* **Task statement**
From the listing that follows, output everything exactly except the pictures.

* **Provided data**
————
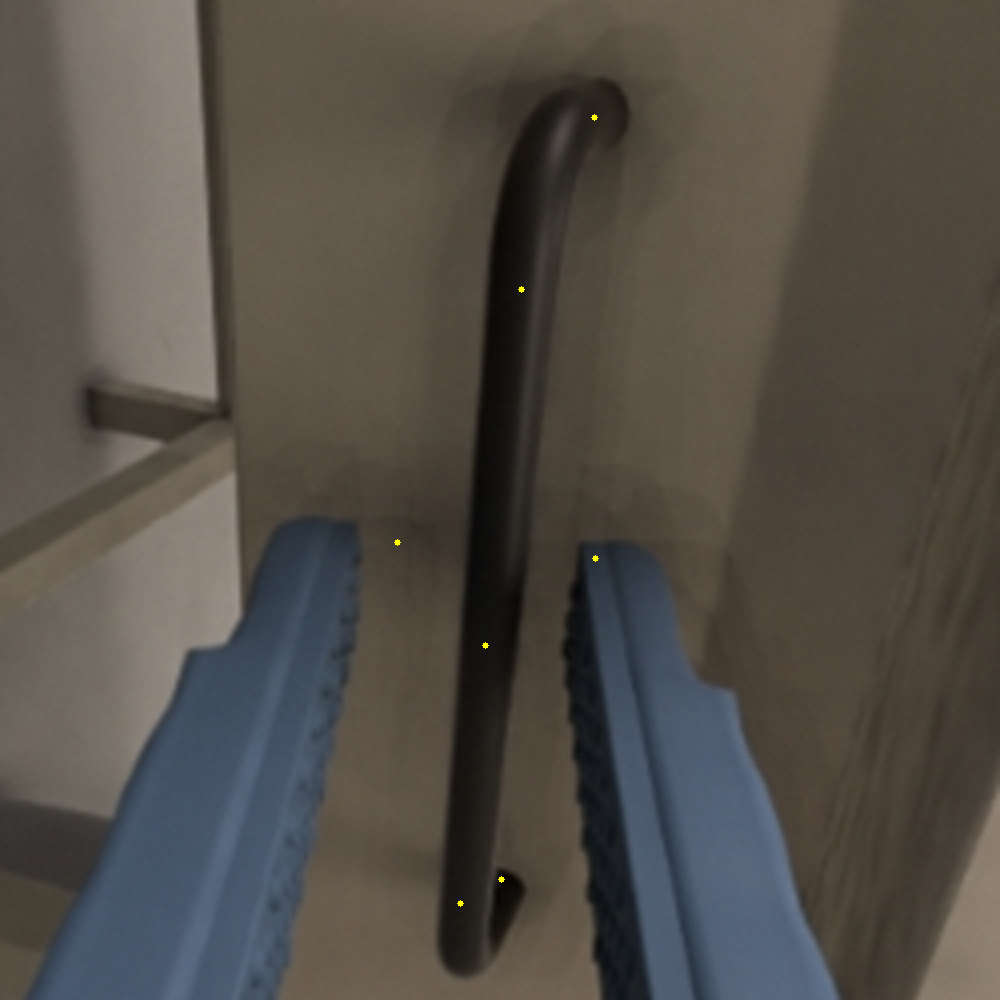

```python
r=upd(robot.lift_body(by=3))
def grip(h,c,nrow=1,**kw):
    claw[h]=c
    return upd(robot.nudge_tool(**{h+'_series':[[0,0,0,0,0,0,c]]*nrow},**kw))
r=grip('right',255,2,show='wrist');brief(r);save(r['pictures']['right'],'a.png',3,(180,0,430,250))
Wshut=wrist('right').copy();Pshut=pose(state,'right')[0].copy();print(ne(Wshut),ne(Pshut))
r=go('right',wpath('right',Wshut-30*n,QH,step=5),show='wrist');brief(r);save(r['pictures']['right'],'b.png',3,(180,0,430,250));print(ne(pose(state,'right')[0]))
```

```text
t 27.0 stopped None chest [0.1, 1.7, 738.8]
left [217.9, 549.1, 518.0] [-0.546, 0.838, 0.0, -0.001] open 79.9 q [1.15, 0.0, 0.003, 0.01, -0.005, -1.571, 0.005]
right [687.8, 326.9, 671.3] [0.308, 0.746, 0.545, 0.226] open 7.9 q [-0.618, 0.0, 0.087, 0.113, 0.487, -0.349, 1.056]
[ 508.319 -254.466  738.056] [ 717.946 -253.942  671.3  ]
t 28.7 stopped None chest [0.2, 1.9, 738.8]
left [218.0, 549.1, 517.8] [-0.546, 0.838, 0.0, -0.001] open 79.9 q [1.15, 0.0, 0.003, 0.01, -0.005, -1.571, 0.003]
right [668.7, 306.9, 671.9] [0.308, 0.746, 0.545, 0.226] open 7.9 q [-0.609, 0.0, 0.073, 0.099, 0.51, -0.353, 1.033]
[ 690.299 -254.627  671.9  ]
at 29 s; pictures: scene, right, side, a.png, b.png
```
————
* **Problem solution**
```python
r=upd(robot.lift_body(by=3))
def grip(h,c,nrow=1,**kw):
    claw[h]=c
    return upd(robot.nudge_tool(**{h+'_series':[[0,0,0,0,0,0,c]]*nrow},**kw))
r=grip('right',255,2,show='wrist');brief(r);save(r['pictures']['right'],'a.png',3,(180,0,430,250))
Wshut=wrist('right').copy();Pshut=pose(state,'right')[0].copy();print(ne(Wshut),ne(Pshut))
r=go('right',wpath('right',Wshut-30*n,QH,step=5),show='wrist');brief(r);save(r['pictures']['right'],'b.png',3,(180,0,430,250));print(ne(pose(state,'right')[0]))
```

```text
t 27.0 stopped None chest [0.1, 1.7, 738.8]
left [217.9, 549.1, 518.0] [-0.546, 0.838, 0.0, -0.001] open 79.9 q [1.15, 0.0, 0.003, 0.01, -0.005, -1.571, 0.005]
right [687.8, 326.9, 671.3] [0.308, 0.746, 0.545, 0.226] open 7.9 q [-0.618, 0.0, 0.087, 0.113, 0.487, -0.349, 1.056]
[ 508.319 -254.466  738.056] [ 717.946 -253.942  671.3  ]
t 28.7 stopped None chest [0.2, 1.9, 738.8]
left [218.0, 549.1, 517.8] [-0.546, 0.838, 0.0, -0.001] open 79.9 q [1.15, 0.0, 0.003, 0.01, -0.005, -1.571, 0.003]
right [668.7, 306.9, 671.9] [0.308, 0.746, 0.545, 0.226] open 7.9 q [-0.609, 0.0, 0.073, 0.099, 0.51, -0.353, 1.033]
[ 690.299 -254.627  671.9  ]
at 29 s; pictures: scene, right, side, a.png, b.png
```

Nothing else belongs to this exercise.